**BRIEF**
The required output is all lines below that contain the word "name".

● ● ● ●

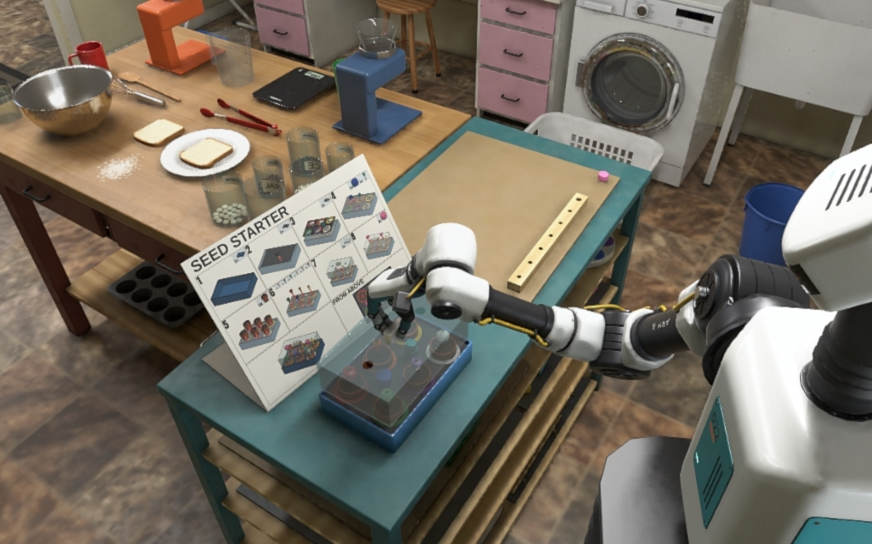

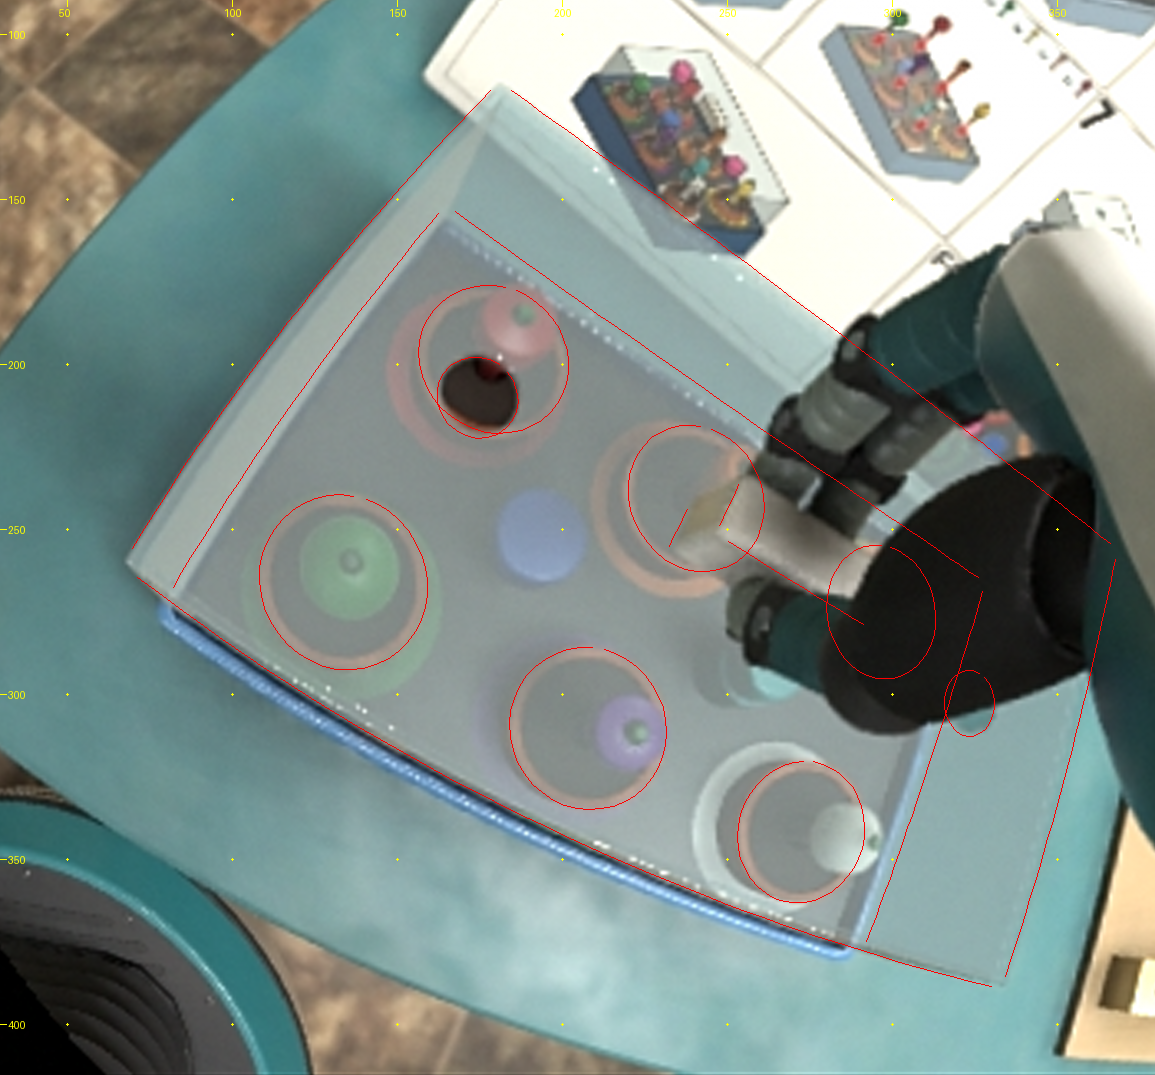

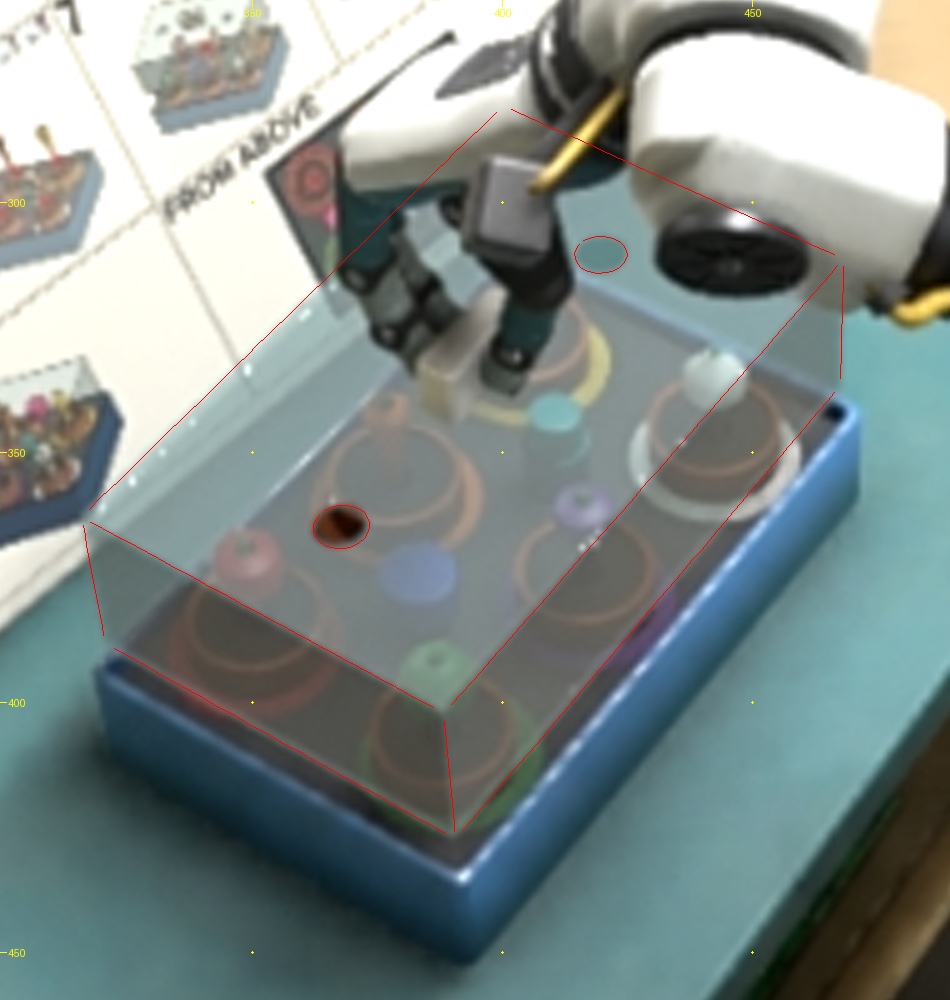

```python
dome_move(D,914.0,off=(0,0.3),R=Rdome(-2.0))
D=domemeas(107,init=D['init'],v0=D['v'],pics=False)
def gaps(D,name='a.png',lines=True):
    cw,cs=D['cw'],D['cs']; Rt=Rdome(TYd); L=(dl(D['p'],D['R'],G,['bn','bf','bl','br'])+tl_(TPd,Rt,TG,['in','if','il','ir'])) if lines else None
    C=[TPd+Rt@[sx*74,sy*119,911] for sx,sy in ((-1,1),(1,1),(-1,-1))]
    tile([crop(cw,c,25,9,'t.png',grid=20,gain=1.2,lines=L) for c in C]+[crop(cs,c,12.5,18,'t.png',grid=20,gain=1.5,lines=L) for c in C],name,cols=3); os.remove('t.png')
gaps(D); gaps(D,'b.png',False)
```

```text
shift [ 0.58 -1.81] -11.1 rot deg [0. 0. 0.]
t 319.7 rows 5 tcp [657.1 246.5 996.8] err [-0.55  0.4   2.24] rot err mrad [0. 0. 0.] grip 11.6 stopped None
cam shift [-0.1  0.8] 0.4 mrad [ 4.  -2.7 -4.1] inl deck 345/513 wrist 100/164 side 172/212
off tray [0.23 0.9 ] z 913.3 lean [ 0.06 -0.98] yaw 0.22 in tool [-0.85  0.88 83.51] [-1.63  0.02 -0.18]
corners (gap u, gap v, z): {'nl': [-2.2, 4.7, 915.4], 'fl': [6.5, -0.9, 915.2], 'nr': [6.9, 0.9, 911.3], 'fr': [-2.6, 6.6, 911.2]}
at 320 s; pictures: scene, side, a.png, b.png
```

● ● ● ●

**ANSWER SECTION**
def gaps(D,name='a.png',lines=True):
    tile([crop(cw,c,25,9,'t.png',grid=20,gain=1.2,lines=L) for c in C]+[crop(cs,c,12.5,18,'t.png',grid=20,gain=1.5,lines=L) for c in C],name,cols=3); os.remove('t.png')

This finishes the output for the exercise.